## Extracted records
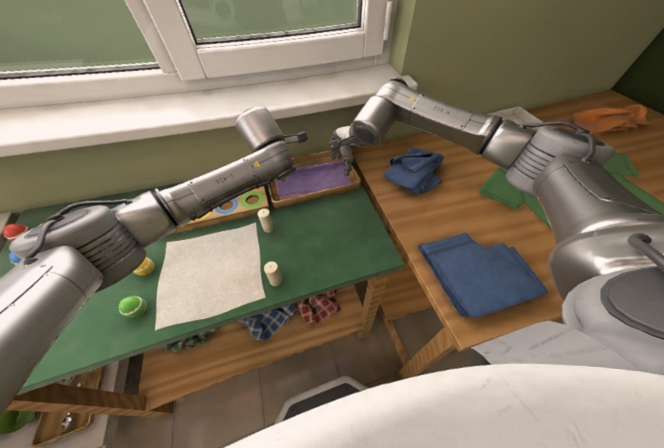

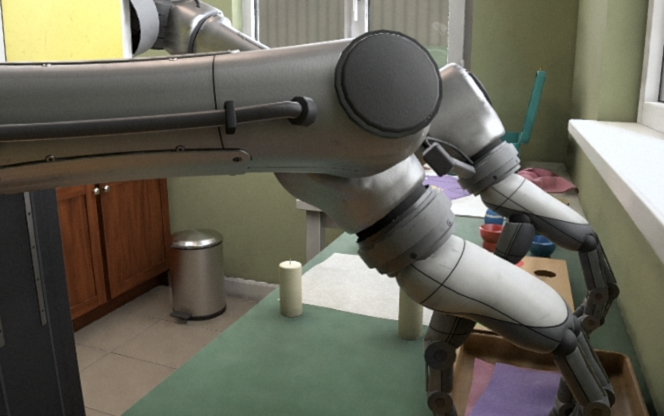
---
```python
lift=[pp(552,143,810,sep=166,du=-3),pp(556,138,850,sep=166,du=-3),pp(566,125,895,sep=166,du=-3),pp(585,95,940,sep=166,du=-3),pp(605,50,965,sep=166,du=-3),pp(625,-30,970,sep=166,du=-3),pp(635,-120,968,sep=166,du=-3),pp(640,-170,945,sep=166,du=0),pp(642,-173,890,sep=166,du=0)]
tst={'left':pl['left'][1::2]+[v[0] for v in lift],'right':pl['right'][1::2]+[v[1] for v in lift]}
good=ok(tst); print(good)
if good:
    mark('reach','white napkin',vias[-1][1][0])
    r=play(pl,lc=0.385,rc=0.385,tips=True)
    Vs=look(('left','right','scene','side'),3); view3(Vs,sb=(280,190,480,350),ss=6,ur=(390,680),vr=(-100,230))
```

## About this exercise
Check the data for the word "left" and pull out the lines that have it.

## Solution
tst={'left':pl['left'][1::2]+[v[0] for v in lift],'right':pl['right'][1::2]+[v[1] for v in lift]}
    Vs=look(('left','right','scene','side'),3); view3(Vs,sb=(280,190,480,350),ss=6,ur=(390,680),vr=(-100,230))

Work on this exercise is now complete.